Ann Curless (born Ann Katherine Curless; October 7, 1963) is an American popular music singer, most notable as part of Exposé.

==Early life and education==
Ann Curless was born on October 7, 1963 in Albany, New York. She was raised in Miami Beach, Florida and attended school there. During her years attending Miami Beach High School, she joined Doug Burris's Rock Ensemble, and was a member of this from 1979-82.

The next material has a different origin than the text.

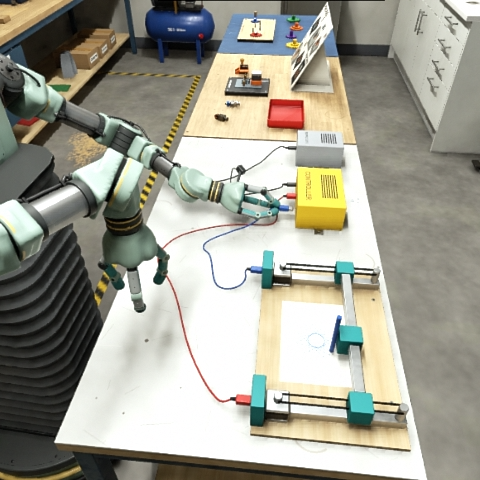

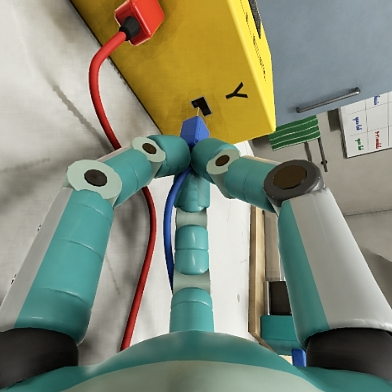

She enrolled in University of Miami Frost School of Music, majoring in both music and music merchandising. After graduating from the University of Miami, she started her music career in cover bands until she was asked to join Exposé in 1986. She was the last member to join the "Arista lineup", and was introduced to Jeanette Jurado and Gioia Bruno at a Mexican restaurant in Miami.

==Career==
She was active in Exposé from 1986–1996, singing lead on the hit singles "Stop, Listen, Look and Think", "As Long as I Can Dream", and "In Walked Love". After Exposé released their greatest hits album, she kept a low profile and worked on various projects. Curless has appeared in a local South Florida production of the musical Chess, and has performed vocals on several dance-music projects; one called Clueless (miscredited as "Anne Curless"), another called the K&M Project for a remake of the Donna Summer song Heaven Knows, worked with producer JJ on the song Come to Me, and worked with producer Vinny Vero on a few tracks. She has also written for other artists, including Degrees of Motion, Celi Bee, and Angela Bofill in addition to working on a charity project called Songs of Love.

In 2006, Curless renewed connections with the other members of Exposé and is now touring with the group. Their first performance since 2003 was on October 21, 2006 as part of the "Freestyle Explosion" concert at the AmericanAirlines Arena in Miami, Florida.

==Personal life==
Curless was formerly married to George Hess in the early 1990s, a former dance music executive at RCA/Arista Records. She has since remarried and has three children.